Once upon a time, back when the Human Genome Project threatened to unravel the mystery of human nature - every aspect of individuality would be reduced to a SNIP - the Nature/Nurture debate seemed like the most hotly contested question in science. Are personality traits inherited or learned? To what extent can we rebel against our nature? How free are we?
Those questions now seem rather obsolete. They were rooted, after all, in a false dichotomy. Here is how I summarized this new understanding in my book:
What makes us human, and what makes each of us our own human, is not simply the genes we have buried in our base pairs, but how our cells, in dialogue with our environment, feedback onto our DNA, changing the way we read ourselves. Life is a dialectic. For example, the code sequence GTAAGT can either be translated as instructions for the amino acids valine and serine; or it can be read as a "spacer", a genetic pause that keeps other protein parts an appropriate distance from each other; or it can be read as a signal to cut the transcript. Our DNA is defined by its multiplicity of possible meanings; it is a code that requires context.

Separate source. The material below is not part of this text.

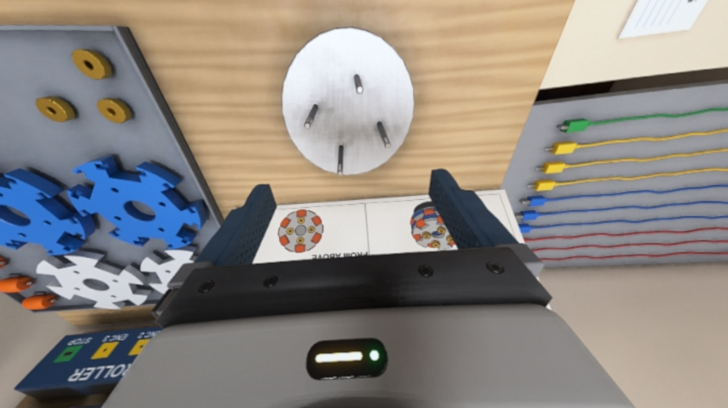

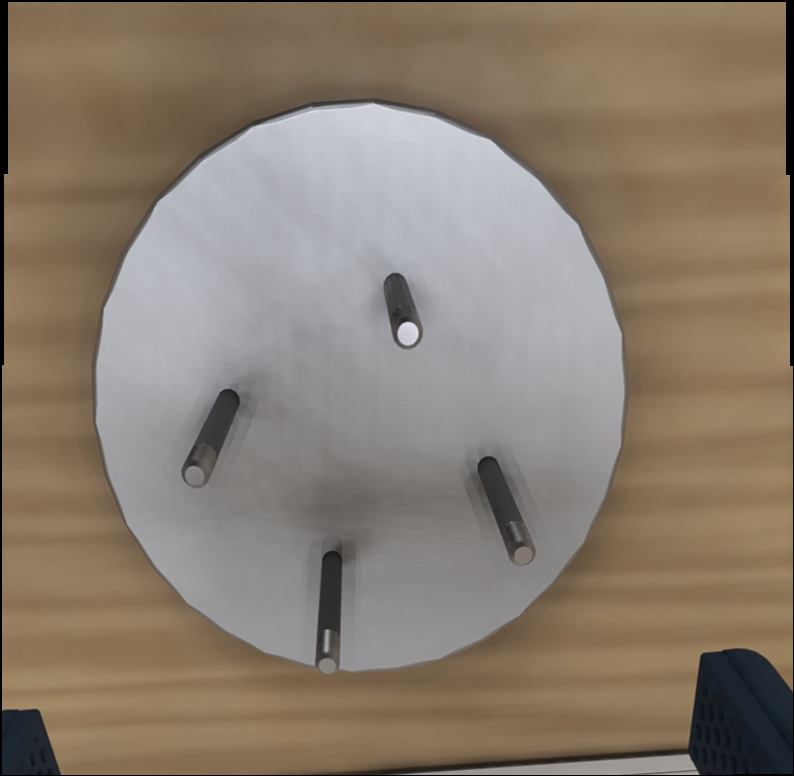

That said, every once in a while you run across a story that reminds you just how powerful Nature really is. A few weeks ago, This American Life devoted its full hour to the powerful tale of two babies from the same Wisconsin town that were switched at birth. (It turns out that one of the mothers knew about the switch after a few weeks, but didn't say anything for more than forty years.) While the soap opera itself is riveting - how would you feel after learning that your mom isn't really your mom? - the show is also a testament to the disconcerting reach of genetics. It turns out that the two switched women closely resemble, both in appearance and temperament, their previously unknown biological families. While one family was fun-loving and playful, and gave birth to a daughter that would also grow up to be fun-loving and playful (even though she never knew these parents), the other family was extremely religious, and gave birth to a daughter who also grew up to extremely religious, even though she never knew that her biological father was an evangelical preacher. The list of parallels goes on and on. It's a rather spooky tale, and although it's certainly an extreme example of genetics at work, it's still a useful reminder that who we are is partially beyond our control.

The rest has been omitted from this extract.